No total, cerca de 95 milhões de contribuintes serão favorecidos.
Mas o
Congresso precisa votar; com obstrução, não dá!
O mesmo
acontece com o debate e a votação do fim da escala 6 por 1, de interesse de
milhões de trabalhadores, ou com a votação do PL que agrava as penas de quem
promove incêndios florestais e comete crimes ambientais.
Tudo
parado pelo locaute da extrema direita.
Dizem
que os golpistas não cometeram crimes já que o golpe não se concretizou. Parece
piada, mas é mais um atentado, desta vez contra a verdade. A conspiração, em
si, é o crime, a ser julgado na Suprema Corte, por atentar contra o país. É o
que rege a Lei.
Que
enfrentem o tribunal, como estabelece o regramento de qualquer estado
democrático.
E sem
anistia para golpistas!
¨ “Não vamos cair nessa
armadilha”, diz Marco Aurélio de Carvalho sobre tentativas de deslegitimar as
condenações dos golpistas
Em
entrevista ao programa Boa Noite 247, o jurista Marco Aurélio de
Carvalho, coordenador do grupo Prerrogativas, analisou os desdobramentos do
julgamento dos responsáveis pelos ataques de 8 de janeiro de 2023 e reafirmou a
responsabilidade do ex-presidente Jair Bolsonaro na tentativa de golpe contra
as instituições democráticas. Segundo ele, há um esforço deliberado de setores
da sociedade para minimizar os acontecimentos, mas os elementos reunidos pela
Justiça são mais do que suficientes para justificar as duras penas que vêm
sendo aplicadas.
Carvalho
argumentou que o fato de Jair Bolsonaro ter deixado o Brasil antes da
consumação dos atos não o isenta de culpa. “Na história dos crimes, inclusive
os de sangue, os mandantes não aparecem na cena do crime. Pelo contrário, se
distanciam. Eles criam álibis, subterfúgios, para tentar se afastar da autoria
dos delitos”, afirmou. Para o jurista, o ex-presidente ocupa uma posição clara
como líder e incentivador da ação golpista. “Isso é um caso clássico do que o
Bolsonaro fez. Ao se afastar do Brasil, não se exime de responsabilidade por
ter liderado e incentivado essa horda de golpistas. Ao contrário, isso lhe dá
uma posição privilegiada de mandante.”
Sobre a
atuação do ministro Alexandre de Moraes ao apresentar um vídeo como evidência
durante o julgamento no Supremo Tribunal Federal, Marco Aurélio defendeu a
medida e negou que tenha havido abuso por parte do magistrado. “Para receber a
denúncia, eu preciso comprovar que existem indícios sólidos. Nada mais adequado
do que mostrar quais são esses indícios. Imagens se eternizam”, disse. “Ele foi
muito feliz ao escolher essa forma de apresentar a denúncia. As imagens mostram
que os indícios eram mais do que sólidos: eram verdadeiras provas.”
Carvalho
criticou também a tentativa de dar destaque excessivo às delações premiadas.
Segundo ele, os demais elementos da denúncia já seriam suficientes. “A delação
é lateral.
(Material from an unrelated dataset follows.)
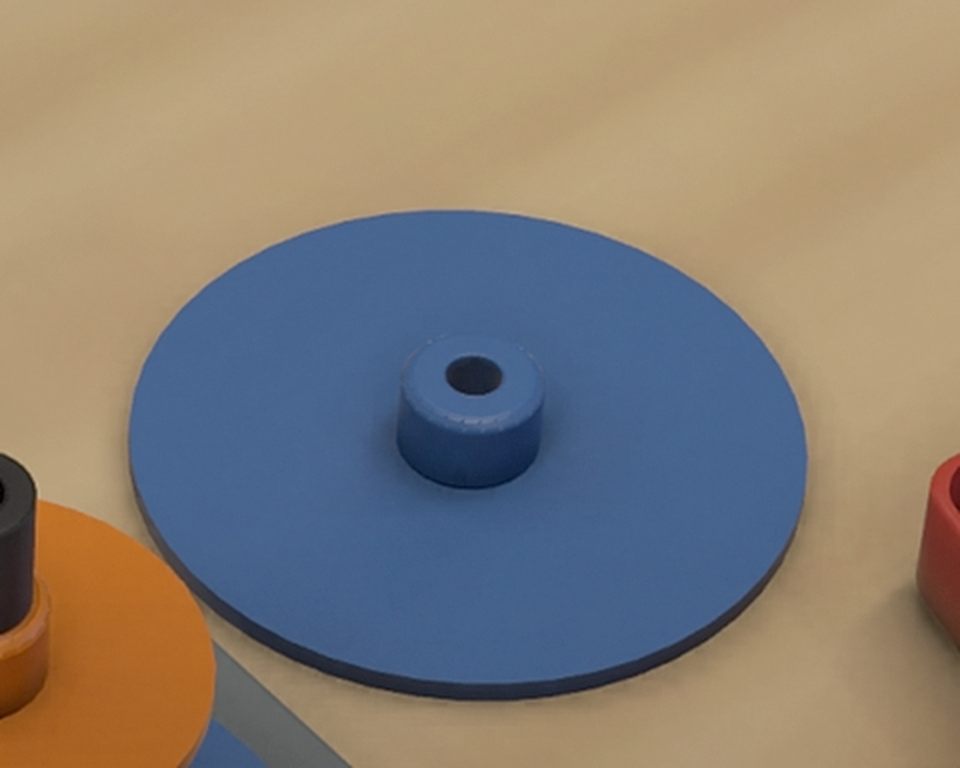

Ela poderia até ser desconsiderada, porque os outros elementos da
denúncia são, por si só, suficientes para que eles sejam condenados com penas
super rigorosas”, declarou. Para o jurista, a relevância excessiva atribuída às
colaborações premiadas tem servido para criar confusão e desviar o foco da
solidez das provas.
Ao
comentar a repercussão da possível revisão de pena da ré Débora Rodrigues dos
Santos, apelidada de “mulher do batom”, o jurista advertiu contra o uso do caso
como ferramenta de desinformação. “Se houve excesso, que o excesso seja
corrigido. Estamos no campo democrático. Queremos para Chico, para Francisco,
para aliado, para adversário, para bolsonarista e para lulista a mesma coisa.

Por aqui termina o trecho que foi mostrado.